Aber Ungarn ist gemeinsam mit der Slowakei und Tschechien ja eh ausgenommen vom Öl-Embargo der EU.
Russland kann die Pipeline für Öl und Gas trotzdem schließen. Und dann haben wir alle ein Problem.
Wie bereitet sich Ungarn auf dieses Szenario vor?
Die Regierung hat in den letzten zwölf Jahren alles versucht, um die Energieversorgung zu diversifizieren. Von einer kompletten Unabhängigkeit von russischem Gas sind wir weit entfernt, aber das sind andere Länder genauso sehr, sehen Sie sich Deutschland an. Wir arbeiten an unserer Beziehung zu Polen, der Slowakei, Kroatien und unterstützen vor allem Rumänien bei seinen Ausbauplänen des Gasfeldes im Schwarzen Meer.
Aber Orbán ist doch regelmäßig nach Moskau gefahren, um billigeres Öl und Gas auszuhandeln. Und auch beim Ausbau der Atomkraft ist Ungarn von russischen Unternehmen abhängig.
Diese enge politische Beziehung, die Sie dem Ministerpräsidenten und Putin unterstellen, die gibt es nicht. Die ist nicht enger als zwischen Deutschland und Russland. Die Abhängigkeit von russischem Öl und Gas und russischer Technologie in der Atomkraft ist eine historische Beziehung, keine politische. Russland war einfach die billigste und attraktivste Energiequelle am Markt.
Aber dann gibt es auch keine Energiediversifizierung, wie Sie es behaupten.
Rückblickend ist es immer einfacher, Entscheidungen zu kritisieren, aber sinnvoll ist es nicht. Wir wussten nicht, was mit der Ukraine oder der Krim passieren würde. Ungarn ging diesen Weg nicht alleine, Deutschland machte sich mit Nord Stream 1 und North Stream 2 genauso abhängig.
Unter uns: Der Krieg wird irgendwann enden, und Russland wird als potenzielle Energiequelle bestehen bleiben – ob mit oder ohne Putin, ganz gleich, wie viel ideologisches Wunschdenken Sie haben. Jetzt die Entscheidung zu treffen, sich von Russland energiepolitisch komplett abzukoppeln, ist vielleicht keine gute Idee.
Wie steht Ungarn zur Ukraine als EU–Beitrittskandidat? In der Vergangenheit gab es aber immer wieder Konflikte zwischen Budapest und Kiew.
Wir waren unter den ersten Ländern, die den Beitrittskandidatenstatus forderten. Es liegt in unserem Interesse, dass es einen stabilen Puffer zwischen uns und Russland gibt.
Grund für den Konflikt ist die Beschränkung der Rechte der ungarischen Sprache und Minderheit.
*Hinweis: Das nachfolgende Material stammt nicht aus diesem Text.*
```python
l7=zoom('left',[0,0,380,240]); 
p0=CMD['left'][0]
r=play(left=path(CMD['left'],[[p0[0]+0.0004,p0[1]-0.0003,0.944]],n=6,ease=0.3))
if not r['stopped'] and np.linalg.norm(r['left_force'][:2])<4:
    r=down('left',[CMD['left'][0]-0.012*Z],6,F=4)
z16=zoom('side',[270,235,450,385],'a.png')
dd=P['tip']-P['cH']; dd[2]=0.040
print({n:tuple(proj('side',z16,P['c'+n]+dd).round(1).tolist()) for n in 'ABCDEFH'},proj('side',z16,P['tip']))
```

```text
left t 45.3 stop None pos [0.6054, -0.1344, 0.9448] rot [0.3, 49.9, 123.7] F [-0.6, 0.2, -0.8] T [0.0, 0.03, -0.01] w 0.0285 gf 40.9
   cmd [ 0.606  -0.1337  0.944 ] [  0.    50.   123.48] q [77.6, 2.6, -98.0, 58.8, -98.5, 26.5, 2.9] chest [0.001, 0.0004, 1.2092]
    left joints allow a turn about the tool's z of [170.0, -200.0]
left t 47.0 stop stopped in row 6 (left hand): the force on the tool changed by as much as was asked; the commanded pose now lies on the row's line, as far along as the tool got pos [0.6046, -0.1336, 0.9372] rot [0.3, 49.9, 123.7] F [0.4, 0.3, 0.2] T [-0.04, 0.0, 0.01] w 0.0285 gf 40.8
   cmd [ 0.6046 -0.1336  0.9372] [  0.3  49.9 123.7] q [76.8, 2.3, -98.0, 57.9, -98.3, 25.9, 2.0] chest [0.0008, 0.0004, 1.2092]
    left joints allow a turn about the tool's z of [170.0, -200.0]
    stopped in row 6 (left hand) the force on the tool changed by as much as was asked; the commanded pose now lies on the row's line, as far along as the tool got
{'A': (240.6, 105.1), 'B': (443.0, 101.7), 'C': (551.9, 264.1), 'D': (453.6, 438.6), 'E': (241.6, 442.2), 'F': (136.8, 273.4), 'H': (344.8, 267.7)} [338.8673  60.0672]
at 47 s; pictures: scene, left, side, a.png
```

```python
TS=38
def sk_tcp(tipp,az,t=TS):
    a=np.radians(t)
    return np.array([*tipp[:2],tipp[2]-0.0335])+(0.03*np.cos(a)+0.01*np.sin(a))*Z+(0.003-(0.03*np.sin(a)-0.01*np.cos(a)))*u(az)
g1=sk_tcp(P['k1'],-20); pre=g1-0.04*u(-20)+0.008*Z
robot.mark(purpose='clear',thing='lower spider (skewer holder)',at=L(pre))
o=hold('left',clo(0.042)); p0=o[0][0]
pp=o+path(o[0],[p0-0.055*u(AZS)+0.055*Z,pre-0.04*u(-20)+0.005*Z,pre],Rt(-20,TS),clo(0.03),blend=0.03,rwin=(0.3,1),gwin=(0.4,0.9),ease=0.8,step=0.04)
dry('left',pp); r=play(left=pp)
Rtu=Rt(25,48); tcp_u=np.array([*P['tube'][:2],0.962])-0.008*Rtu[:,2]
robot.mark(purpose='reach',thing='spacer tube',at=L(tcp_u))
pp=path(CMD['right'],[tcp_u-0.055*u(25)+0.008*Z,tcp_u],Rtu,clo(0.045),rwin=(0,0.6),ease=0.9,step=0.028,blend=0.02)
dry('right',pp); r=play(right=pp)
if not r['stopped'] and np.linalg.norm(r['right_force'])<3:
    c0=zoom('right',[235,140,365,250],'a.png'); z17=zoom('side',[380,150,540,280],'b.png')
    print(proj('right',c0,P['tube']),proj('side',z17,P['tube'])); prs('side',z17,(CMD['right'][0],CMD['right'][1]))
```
Für einen EU-Beitritt muss die Ukraine dieselbe Kriterien erfüllen wie andere Länder, dazu zählt auch der Schutz der Rechte ethnischer Minderheiten. Somit wird sich der Konflikt von selbst lösen.
Wenn nicht, droht Ungarn wieder mit einem Veto ein, so wie bei so vielen Entscheidungen?
Wir machen das nicht gerne. Überhaupt nutzt Ungarn sein Veto-Recht kaum, es ist nur der letzte Ausweg. Wir zeigen damit auf, wo die Kompetenzen der EU enden und die der Nationalstaaten beginnen. Und das soll auch so bleiben. Die Vereinigten Staaten von Europa sind eine Utopie.
Im Frühling hat Brüssel Ungarn wegen seiner Rechtsstaatlichkeit kritisiert. Hat Budapest darauf bereits reagiert?
Ungarns Position ist klar: Das ist eine politische Hexenjagd. Ungarn erfüllt jegliche Bedingungen der EU, aber sie tut es nicht. Dieses Geld gehört uns, das ist kein Geschenk, keine Subvention, es steht uns zu. Das Geld wird aus wirtschaftlichen Gründen verteilt. Dass es zurückgehalten wird, ist eine rein subjektive politische Entscheidung.
Ist Ungarn abhängig von dem Geld aus Brüssel?
Es hilft, die Frage richtig zu formulieren, wenn Sie eine Antwort darauf wollen: Wenn ich sagen würde, nein, Ungarn würde auch ohne funktionieren, wäre das eine falsche Antwort, denn dann würde es heißen, dass das Geld nicht Teil des ungarischen Budgets ist. Doch das ist es. Und es wird gerade ungerechtfertigter Weise zurückgehalten.